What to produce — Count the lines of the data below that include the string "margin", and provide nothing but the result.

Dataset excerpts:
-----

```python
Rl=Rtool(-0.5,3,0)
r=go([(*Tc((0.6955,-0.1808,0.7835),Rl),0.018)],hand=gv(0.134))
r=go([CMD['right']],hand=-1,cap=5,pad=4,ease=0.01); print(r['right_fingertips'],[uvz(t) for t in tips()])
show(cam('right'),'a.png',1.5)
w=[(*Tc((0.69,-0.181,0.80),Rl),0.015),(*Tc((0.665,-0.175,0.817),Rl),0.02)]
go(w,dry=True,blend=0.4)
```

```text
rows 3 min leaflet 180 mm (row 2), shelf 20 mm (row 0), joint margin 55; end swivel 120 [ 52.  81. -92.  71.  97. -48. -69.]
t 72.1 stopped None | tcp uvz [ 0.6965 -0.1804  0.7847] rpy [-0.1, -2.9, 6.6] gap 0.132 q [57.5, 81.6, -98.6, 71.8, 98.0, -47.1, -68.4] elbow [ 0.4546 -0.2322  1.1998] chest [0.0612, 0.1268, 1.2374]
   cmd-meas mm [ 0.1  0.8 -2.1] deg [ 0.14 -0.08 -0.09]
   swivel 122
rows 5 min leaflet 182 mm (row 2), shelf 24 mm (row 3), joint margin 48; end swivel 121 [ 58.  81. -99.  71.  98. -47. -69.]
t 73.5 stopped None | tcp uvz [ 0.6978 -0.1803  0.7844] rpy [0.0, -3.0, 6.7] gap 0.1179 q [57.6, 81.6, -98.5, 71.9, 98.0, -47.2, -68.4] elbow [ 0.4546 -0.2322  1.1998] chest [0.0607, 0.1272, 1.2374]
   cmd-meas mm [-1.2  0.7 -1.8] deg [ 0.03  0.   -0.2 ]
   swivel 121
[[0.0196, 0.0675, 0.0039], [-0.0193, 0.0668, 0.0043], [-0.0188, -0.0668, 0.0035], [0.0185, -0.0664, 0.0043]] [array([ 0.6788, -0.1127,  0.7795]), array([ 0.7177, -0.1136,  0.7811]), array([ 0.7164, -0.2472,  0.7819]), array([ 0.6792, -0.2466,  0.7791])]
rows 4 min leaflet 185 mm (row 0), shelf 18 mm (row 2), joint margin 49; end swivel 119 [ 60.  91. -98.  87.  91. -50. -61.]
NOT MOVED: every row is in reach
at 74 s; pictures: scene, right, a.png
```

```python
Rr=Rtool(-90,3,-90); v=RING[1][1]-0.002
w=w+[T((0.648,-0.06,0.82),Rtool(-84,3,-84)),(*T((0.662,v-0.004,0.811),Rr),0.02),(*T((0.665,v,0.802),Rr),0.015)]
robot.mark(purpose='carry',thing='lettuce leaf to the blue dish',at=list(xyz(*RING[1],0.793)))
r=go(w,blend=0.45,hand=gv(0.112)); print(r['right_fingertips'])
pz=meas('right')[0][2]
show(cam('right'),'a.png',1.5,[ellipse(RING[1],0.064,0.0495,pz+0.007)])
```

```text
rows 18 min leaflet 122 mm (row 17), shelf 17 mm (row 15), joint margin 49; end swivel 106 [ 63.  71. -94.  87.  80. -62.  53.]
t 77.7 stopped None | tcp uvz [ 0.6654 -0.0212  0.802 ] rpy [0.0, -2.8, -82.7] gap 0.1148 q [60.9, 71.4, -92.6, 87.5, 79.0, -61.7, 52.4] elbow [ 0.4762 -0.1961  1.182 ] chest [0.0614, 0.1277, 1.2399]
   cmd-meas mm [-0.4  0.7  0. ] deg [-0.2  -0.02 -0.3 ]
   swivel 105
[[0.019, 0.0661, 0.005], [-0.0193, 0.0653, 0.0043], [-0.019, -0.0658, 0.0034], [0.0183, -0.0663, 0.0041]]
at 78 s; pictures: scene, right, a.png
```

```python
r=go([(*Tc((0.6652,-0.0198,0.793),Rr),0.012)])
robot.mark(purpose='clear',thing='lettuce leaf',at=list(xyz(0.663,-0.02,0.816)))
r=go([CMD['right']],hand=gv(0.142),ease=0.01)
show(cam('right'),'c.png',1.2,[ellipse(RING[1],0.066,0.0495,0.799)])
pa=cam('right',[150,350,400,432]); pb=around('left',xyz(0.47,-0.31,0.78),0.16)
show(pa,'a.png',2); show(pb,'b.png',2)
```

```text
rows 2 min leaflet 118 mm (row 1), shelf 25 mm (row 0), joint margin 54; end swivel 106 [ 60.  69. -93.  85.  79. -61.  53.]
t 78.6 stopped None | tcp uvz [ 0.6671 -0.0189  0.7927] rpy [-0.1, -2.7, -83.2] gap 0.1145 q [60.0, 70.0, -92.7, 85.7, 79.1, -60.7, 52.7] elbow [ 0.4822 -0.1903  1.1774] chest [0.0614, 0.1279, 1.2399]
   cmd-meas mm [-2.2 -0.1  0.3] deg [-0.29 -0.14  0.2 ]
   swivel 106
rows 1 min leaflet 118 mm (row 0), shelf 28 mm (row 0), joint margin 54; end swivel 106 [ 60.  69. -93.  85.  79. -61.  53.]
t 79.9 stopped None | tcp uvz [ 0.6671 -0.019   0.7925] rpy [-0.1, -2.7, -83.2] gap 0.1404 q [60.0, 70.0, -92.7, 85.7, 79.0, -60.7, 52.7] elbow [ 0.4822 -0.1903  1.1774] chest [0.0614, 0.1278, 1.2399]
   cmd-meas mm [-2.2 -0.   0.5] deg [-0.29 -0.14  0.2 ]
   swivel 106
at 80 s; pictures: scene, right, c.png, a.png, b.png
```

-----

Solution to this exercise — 6